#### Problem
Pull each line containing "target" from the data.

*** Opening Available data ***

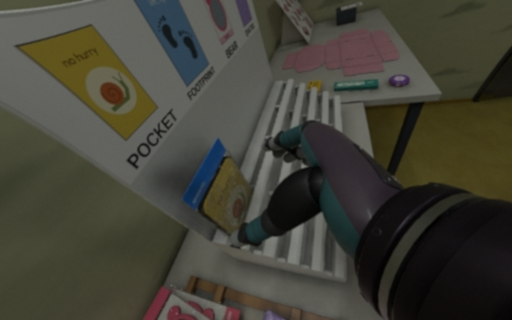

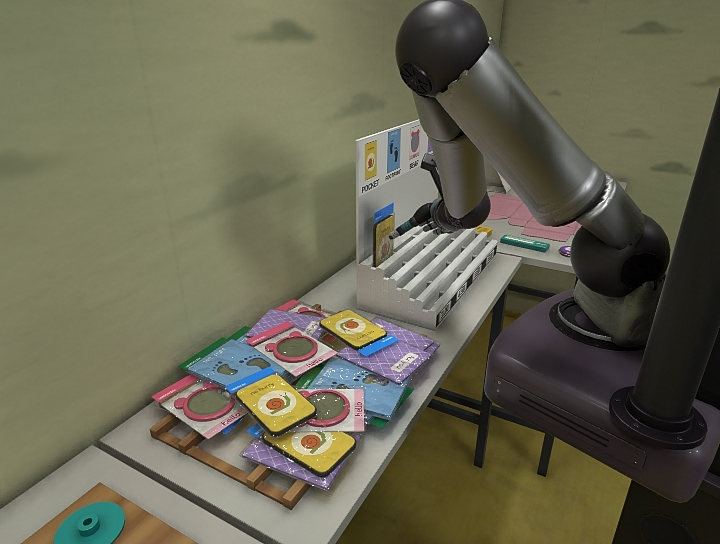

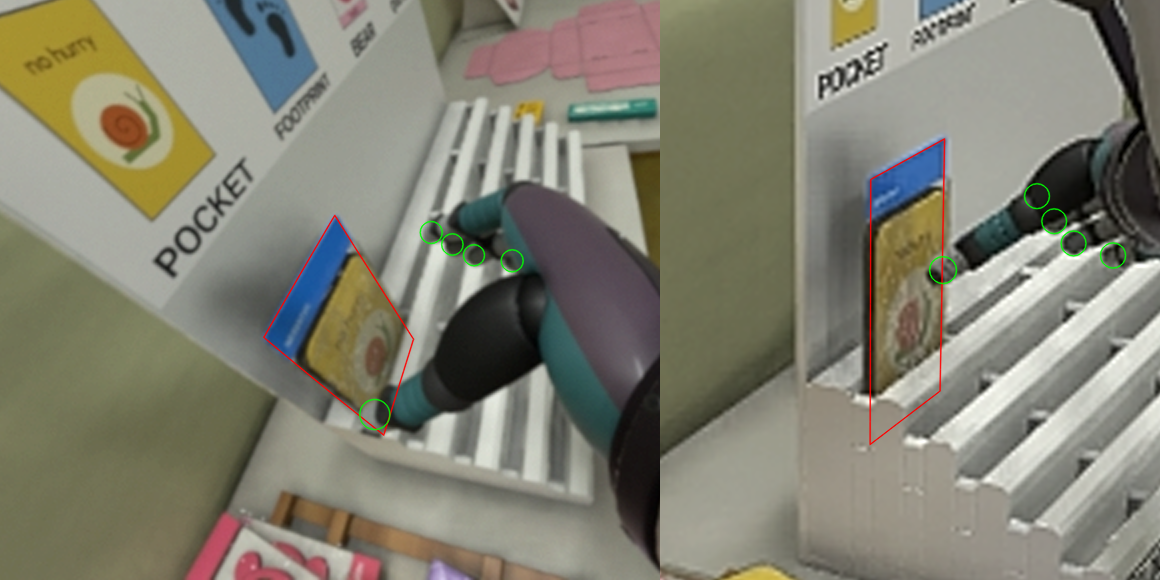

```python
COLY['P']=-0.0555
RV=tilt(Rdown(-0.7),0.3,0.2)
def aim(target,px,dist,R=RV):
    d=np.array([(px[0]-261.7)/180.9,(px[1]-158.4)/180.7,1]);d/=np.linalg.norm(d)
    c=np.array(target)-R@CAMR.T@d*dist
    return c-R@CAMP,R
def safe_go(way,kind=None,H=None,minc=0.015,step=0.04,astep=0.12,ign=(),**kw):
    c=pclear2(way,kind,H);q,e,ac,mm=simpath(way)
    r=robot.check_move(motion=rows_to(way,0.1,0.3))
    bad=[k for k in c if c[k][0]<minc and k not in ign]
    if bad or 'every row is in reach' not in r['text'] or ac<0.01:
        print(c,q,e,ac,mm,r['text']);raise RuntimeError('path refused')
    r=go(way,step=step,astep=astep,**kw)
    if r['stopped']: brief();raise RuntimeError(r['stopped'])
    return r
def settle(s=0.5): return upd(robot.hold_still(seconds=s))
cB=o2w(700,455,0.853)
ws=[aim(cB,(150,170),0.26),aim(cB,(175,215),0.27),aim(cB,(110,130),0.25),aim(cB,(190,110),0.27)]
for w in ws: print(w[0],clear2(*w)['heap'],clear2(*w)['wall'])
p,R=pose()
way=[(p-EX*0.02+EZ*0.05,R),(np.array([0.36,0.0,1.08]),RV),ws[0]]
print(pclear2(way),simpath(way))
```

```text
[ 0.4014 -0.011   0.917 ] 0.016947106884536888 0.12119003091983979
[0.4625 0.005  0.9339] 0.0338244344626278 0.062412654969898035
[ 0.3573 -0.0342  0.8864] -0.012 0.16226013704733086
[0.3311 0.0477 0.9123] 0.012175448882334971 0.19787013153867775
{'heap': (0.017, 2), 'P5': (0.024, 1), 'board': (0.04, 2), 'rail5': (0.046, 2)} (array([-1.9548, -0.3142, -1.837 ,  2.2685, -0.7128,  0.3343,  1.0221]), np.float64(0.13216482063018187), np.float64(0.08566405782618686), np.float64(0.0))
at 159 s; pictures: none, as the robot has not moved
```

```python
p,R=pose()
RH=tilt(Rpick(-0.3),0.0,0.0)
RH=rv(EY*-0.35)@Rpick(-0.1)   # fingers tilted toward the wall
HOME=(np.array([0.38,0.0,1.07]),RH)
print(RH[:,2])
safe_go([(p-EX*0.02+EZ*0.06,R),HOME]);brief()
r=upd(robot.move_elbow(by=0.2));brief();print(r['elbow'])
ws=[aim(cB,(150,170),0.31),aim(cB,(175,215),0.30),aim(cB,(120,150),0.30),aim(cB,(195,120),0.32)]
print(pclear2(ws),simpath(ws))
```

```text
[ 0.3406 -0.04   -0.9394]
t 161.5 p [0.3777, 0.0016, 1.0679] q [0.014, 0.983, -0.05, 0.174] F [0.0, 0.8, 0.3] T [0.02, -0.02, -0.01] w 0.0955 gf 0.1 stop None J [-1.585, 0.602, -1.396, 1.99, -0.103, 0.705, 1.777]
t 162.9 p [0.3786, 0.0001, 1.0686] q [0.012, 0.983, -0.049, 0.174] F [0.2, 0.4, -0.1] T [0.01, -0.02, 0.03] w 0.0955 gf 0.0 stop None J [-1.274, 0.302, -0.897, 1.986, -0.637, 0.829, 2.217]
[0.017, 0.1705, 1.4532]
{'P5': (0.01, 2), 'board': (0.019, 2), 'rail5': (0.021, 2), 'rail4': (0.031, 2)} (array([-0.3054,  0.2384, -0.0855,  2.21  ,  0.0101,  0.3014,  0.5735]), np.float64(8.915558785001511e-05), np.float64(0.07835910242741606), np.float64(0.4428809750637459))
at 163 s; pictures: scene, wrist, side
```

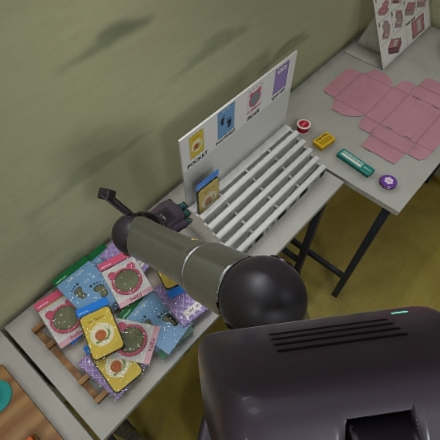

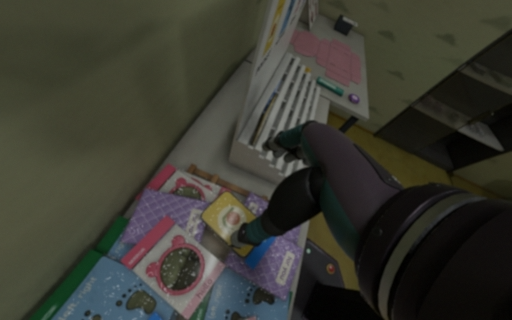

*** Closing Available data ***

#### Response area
def aim(target,px,dist,R=RV):
    c=np.array(target)-R@CAMR.T@d*dist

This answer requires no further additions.